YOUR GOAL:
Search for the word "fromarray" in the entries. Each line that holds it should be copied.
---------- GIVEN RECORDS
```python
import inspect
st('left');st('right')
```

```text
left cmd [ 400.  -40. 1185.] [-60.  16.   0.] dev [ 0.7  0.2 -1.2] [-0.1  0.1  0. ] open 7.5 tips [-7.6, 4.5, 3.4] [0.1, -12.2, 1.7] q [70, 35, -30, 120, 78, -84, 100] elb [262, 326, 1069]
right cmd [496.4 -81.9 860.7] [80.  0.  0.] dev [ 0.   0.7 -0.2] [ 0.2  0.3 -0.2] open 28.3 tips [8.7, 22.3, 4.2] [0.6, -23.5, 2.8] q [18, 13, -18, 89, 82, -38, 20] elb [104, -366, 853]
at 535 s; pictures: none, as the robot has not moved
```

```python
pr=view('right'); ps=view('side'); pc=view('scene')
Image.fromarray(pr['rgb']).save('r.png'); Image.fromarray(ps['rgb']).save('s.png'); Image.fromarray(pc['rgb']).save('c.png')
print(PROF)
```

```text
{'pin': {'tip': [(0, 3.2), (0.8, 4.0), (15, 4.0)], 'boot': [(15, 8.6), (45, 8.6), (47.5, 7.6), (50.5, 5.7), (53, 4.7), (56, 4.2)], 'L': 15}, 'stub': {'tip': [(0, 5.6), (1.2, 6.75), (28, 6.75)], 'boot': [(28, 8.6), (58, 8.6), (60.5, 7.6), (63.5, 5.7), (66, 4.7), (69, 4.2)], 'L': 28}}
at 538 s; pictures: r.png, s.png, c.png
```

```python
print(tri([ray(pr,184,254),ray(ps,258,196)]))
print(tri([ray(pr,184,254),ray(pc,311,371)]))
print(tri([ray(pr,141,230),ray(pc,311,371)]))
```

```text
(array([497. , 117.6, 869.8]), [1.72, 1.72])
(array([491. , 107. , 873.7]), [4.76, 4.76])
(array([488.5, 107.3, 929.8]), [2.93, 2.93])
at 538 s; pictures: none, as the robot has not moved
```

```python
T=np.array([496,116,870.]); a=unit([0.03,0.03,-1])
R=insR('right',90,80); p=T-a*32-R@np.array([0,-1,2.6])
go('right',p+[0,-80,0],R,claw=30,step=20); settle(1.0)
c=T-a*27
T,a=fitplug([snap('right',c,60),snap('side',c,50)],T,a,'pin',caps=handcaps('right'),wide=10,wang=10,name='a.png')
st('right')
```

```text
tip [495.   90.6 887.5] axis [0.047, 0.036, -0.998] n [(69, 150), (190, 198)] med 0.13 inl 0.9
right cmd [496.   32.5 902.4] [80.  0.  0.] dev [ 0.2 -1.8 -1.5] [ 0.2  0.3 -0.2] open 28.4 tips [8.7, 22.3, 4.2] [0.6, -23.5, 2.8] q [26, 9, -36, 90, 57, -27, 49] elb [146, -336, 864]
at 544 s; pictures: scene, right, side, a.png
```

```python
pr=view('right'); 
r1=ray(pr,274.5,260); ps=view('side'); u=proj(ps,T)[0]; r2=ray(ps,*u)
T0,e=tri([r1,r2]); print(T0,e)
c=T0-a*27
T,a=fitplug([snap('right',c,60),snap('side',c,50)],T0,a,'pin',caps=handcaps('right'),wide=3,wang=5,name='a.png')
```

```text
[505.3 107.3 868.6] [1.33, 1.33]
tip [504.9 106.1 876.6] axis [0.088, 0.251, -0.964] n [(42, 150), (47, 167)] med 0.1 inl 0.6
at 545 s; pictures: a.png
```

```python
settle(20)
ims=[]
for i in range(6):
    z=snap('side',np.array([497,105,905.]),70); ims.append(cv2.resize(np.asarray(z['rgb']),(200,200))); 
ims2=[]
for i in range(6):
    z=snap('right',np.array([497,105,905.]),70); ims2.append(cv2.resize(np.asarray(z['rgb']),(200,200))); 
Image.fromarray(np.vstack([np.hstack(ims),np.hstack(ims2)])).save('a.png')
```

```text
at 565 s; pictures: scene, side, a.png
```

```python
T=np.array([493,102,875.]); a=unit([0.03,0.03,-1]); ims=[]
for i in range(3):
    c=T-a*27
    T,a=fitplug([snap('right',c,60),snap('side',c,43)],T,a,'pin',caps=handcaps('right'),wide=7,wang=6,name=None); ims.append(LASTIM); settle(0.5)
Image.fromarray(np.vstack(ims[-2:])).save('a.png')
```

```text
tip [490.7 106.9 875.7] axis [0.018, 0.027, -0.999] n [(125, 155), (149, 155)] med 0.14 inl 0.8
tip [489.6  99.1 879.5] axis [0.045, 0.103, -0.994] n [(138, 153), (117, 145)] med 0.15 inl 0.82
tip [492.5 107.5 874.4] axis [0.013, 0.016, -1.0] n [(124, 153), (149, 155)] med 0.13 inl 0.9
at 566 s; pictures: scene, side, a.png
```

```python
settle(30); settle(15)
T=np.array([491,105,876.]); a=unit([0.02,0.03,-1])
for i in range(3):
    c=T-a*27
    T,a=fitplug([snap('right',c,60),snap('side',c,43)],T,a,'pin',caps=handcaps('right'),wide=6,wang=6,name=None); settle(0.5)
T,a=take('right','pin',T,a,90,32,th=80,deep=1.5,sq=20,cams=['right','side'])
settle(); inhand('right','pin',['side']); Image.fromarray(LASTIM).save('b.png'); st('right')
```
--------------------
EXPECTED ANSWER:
Image.fromarray(pr['rgb']).save('r.png'); Image.fromarray(ps['rgb']).save('s.png'); Image.fromarray(pc['rgb']).save('c.png')
Image.fromarray(np.vstack([np.hstack(ims),np.hstack(ims2)])).save('a.png')
Image.fromarray(np.vstack(ims[-2:])).save('a.png')
settle(); inhand('right','pin',['side']); Image.fromarray(LASTIM).save('b.png'); st('right')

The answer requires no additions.